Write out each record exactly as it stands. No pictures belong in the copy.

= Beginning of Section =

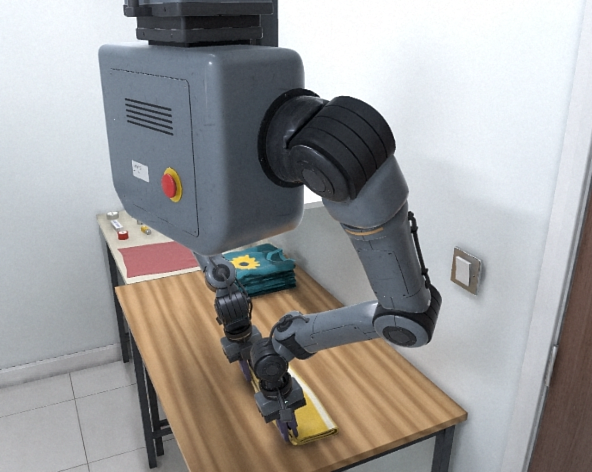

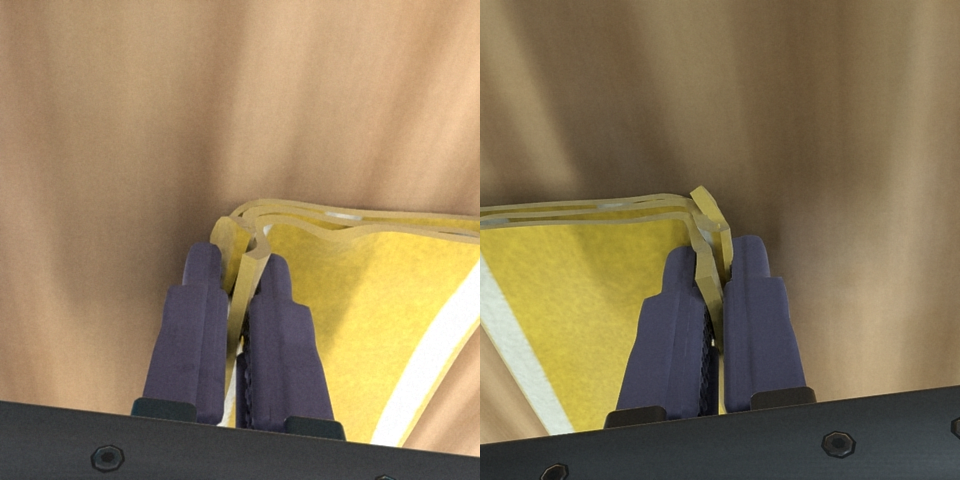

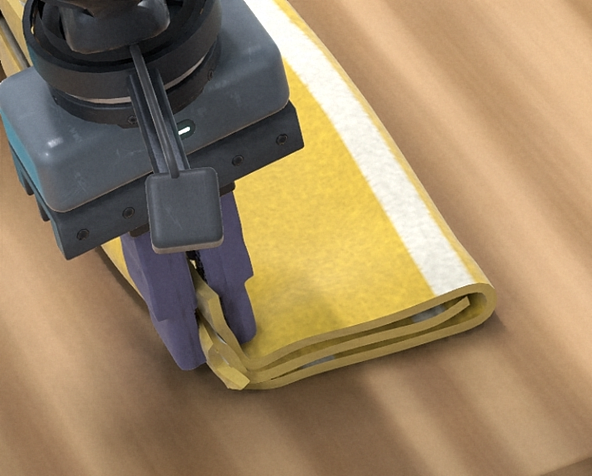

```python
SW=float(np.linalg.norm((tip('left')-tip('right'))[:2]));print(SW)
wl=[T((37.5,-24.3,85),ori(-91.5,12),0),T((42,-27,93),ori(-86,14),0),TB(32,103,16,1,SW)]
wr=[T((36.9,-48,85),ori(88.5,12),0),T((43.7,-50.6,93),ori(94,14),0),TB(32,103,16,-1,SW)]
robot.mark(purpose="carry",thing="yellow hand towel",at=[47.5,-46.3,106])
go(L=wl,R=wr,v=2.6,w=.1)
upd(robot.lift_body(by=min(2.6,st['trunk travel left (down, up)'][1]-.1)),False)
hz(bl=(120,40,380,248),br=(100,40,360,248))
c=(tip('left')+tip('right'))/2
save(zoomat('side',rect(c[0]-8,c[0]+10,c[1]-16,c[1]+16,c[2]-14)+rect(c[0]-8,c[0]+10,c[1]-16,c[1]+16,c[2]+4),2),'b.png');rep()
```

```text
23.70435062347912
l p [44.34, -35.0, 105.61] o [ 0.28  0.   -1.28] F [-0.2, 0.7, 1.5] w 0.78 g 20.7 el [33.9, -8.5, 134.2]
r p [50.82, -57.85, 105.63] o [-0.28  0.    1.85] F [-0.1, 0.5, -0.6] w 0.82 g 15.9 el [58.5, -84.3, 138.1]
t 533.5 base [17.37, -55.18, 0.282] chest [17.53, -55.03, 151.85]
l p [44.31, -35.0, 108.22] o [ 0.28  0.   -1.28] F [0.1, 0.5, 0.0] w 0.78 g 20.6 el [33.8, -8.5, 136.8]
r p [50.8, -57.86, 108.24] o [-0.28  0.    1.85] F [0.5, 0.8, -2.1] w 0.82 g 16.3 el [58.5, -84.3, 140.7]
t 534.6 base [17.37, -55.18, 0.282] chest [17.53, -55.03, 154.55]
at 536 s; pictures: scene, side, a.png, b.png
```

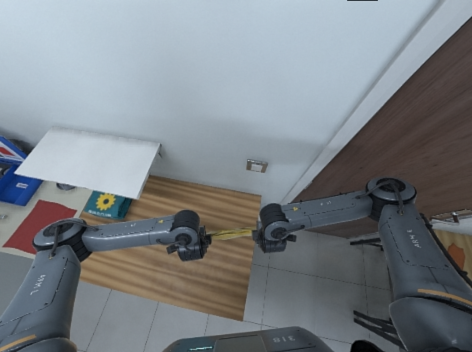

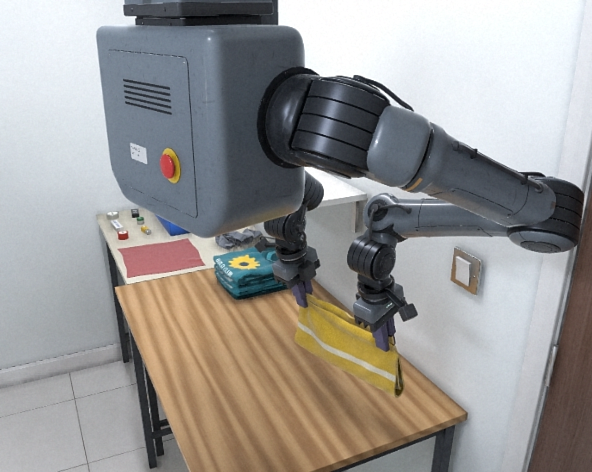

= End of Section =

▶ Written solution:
```python
SW=float(np.linalg.norm((tip('left')-tip('right'))[:2]));print(SW)
wl=[T((37.5,-24.3,85),ori(-91.5,12),0),T((42,-27,93),ori(-86,14),0),TB(32,103,16,1,SW)]
wr=[T((36.9,-48,85),ori(88.5,12),0),T((43.7,-50.6,93),ori(94,14),0),TB(32,103,16,-1,SW)]
robot.mark(purpose="carry",thing="yellow hand towel",at=[47.5,-46.3,106])
go(L=wl,R=wr,v=2.6,w=.1)
upd(robot.lift_body(by=min(2.6,st['trunk travel left (down, up)'][1]-.1)),False)
hz(bl=(120,40,380,248),br=(100,40,360,248))
c=(tip('left')+tip('right'))/2
save(zoomat('side',rect(c[0]-8,c[0]+10,c[1]-16,c[1]+16,c[2]-14)+rect(c[0]-8,c[0]+10,c[1]-16,c[1]+16,c[2]+4),2),'b.png');rep()
```

```text
23.70435062347912
l p [44.34, -35.0, 105.61] o [ 0.28  0.   -1.28] F [-0.2, 0.7, 1.5] w 0.78 g 20.7 el [33.9, -8.5, 134.2]
r p [50.82, -57.85, 105.63] o [-0.28  0.    1.85] F [-0.1, 0.5, -0.6] w 0.82 g 15.9 el [58.5, -84.3, 138.1]
t 533.5 base [17.37, -55.18, 0.282] chest [17.53, -55.03, 151.85]
l p [44.31, -35.0, 108.22] o [ 0.28  0.   -1.28] F [0.1, 0.5, 0.0] w 0.78 g 20.6 el [33.8, -8.5, 136.8]
r p [50.8, -57.86, 108.24] o [-0.28  0.    1.85] F [0.5, 0.8, -2.1] w 0.82 g 16.3 el [58.5, -84.3, 140.7]
t 534.6 base [17.37, -55.18, 0.282] chest [17.53, -55.03, 154.55]
at 536 s; pictures: scene, side, a.png, b.png
```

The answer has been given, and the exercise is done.